Se, em um primeiro momento, essas formas parecem responder ao processo de depuração pelo qual as pinturas de Canale passaram do início da década de 1990 até pelo menos sua metade, nos trabalhos datados do final daquela década, vemos a artista experimentar, de múltiplas formas, as possibilidades dessa enigmática figura-fantasma que passa a se tornar reincidente em suas telas. Essas figuras-fantasmas passam a ganhar contornos insuspeitados, ainda que absolutamente contundentes, na medida que a artista empresta a essas formas o contorno figurativo de uma poltrona, de uma piscina, uma saia, uma árvore, um rosto e de tantas outras formas figurativas afins. Mora aqui, podemos concluir, a radical tomada de uma posição que a pintura de Canale assume, entre os campos da abstração e da figuração. Suas telas fincam bandeira em territórios deliberadamente híbridos, compostos pelas duas esferas do fazer pictórico, aqui convivendo em plena harmonia e singularidade, fruto do alcance de uma verdadeira maturidade do processo da artista. Mais ou menos abstratas, mais ou menos figurativas – pouco importará daqui em diante! –, as pinturas de Canale nos fascinam tanto por suas “partes” como pelo seu “todo”, ainda que o pensamento acerca de ambas as dimensões caminhe em paralelo dentro da prática da artista.

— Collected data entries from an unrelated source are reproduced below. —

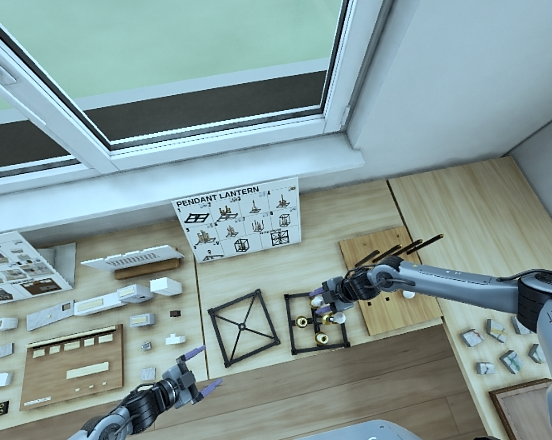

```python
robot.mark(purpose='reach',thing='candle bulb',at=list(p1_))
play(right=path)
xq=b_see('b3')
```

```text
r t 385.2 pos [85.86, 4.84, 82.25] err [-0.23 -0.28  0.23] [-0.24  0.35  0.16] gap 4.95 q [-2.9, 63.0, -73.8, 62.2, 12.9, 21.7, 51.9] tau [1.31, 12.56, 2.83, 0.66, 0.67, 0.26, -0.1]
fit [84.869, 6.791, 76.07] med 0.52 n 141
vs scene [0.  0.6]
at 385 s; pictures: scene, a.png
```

Por fim, se a presente publicação busca, entre outros objetivos, lançar uma especial luz sobre a produção de retratos da artista, finalizo este texto com uma pequena e delirante elucubração acerca desta série de trabalhos. Não seria errado afirmar que os rostos representados por Canale, quase sempre desprovidos de olhos/bocas/narizes, são frutos (eles também) da descoberta já longínqua das tais figuras ovoides-vegetais-disformes sobre as quais Canale se dedicou a investigar a partir de meados da década de 1990. No entanto, se observados longa e atentamente, os rostos de seus retratos partilham com essas formas algo de assombroso na produção de Canale, como um todo: assim como as seções aparentemente “vazias” de suas telas nada tinham de inócuas, despropositadas, as faces de Canale tampouco são meras estruturas corpóreas à espera de que a artista lhes atribua as formas que parecem lhes faltar.

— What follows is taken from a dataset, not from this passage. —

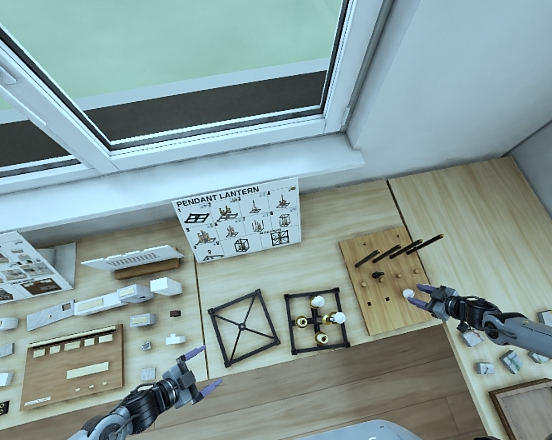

Arrisco dizer que somos então atravessados por uma epifania: os rostos de Canale têm, sem dúvida, olhos, bocas, narizes e tantas outras formas mais. A maestria do processo da artista talvez seja nos fazer acreditar na ideia de um vazio aparente – tolice pura a nossa! A verdade é que apenas nós não somos capazes de ver tais formas ali representadas, ao passo que apenas os olhos cristalinos de Cristina Canale as veem constantemente, como se nunca tivessem deixado de ali estarem, perfeitamente delineadas sobre a superfície de suas telas. A tal pintora “lutadora” que Frederico Morais havia identificado, em sua jovem figura, na metade da década de 1980, foi, e seguirá sendo, uma exímia praticante do exercício físico, cerebral, teórico, místico (e de tantas camadas mais) que é a produção no campo infindo da pintura. Sigamos atentos às suas próximas pinceladas: sejam elas visíveis, invisíveis, opacas, translúcidas, aparentes, saturadas, pálidas ou afins.

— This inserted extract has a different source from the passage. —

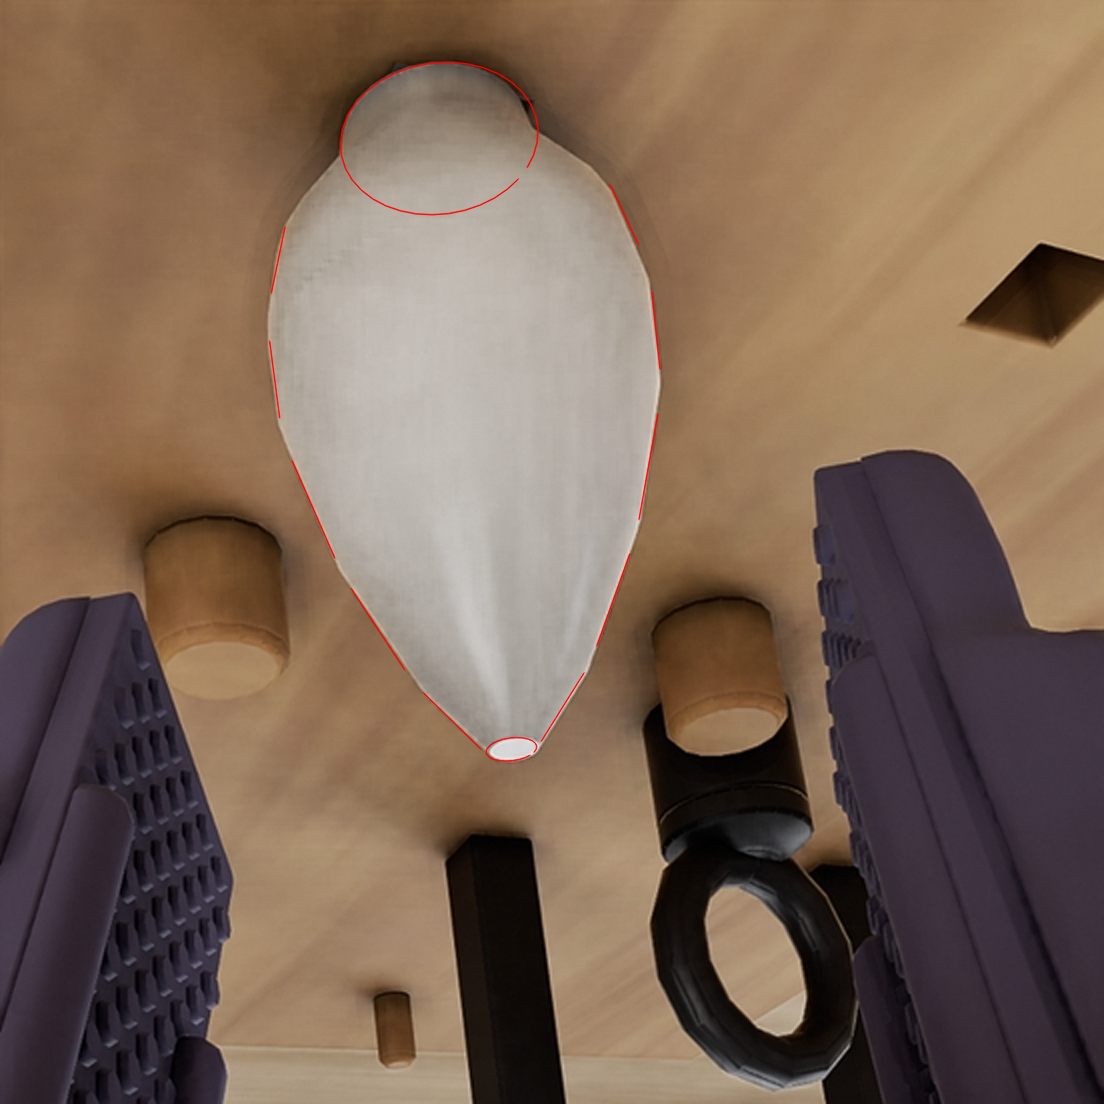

Victor Gorgulho é curador, jornalista e pesquisador. Graduado em jornalismo pela Universidade Federal do Rio de Janeiro e mestre em literatura, cultura e contemporaneidade pela PUC-Rio, já curou diversas exposições individuais e coletivas, no Brasil e no exterior, trabalhando com artistas de diferentes gerações. Coorganizador, junto da crítica e curadora de arte Luisa Duarte, do livro No tremor do mundo – Ensaios e entrevistas à luz da pandemia (Editora Cobogó, 2020). Colaborou com veículos como Folha de S.Paulo, El País Brasil, Terremoto, VICE e Jornal do Brasil. Foi curador convidado da segunda edição do programa Pivô Satélite, do Pivô Arte & Pesquisa, em 2021. A partir de 2022, assume a posição de curador-chefe do Instituto Inclusartiz, no Rio de Janeiro.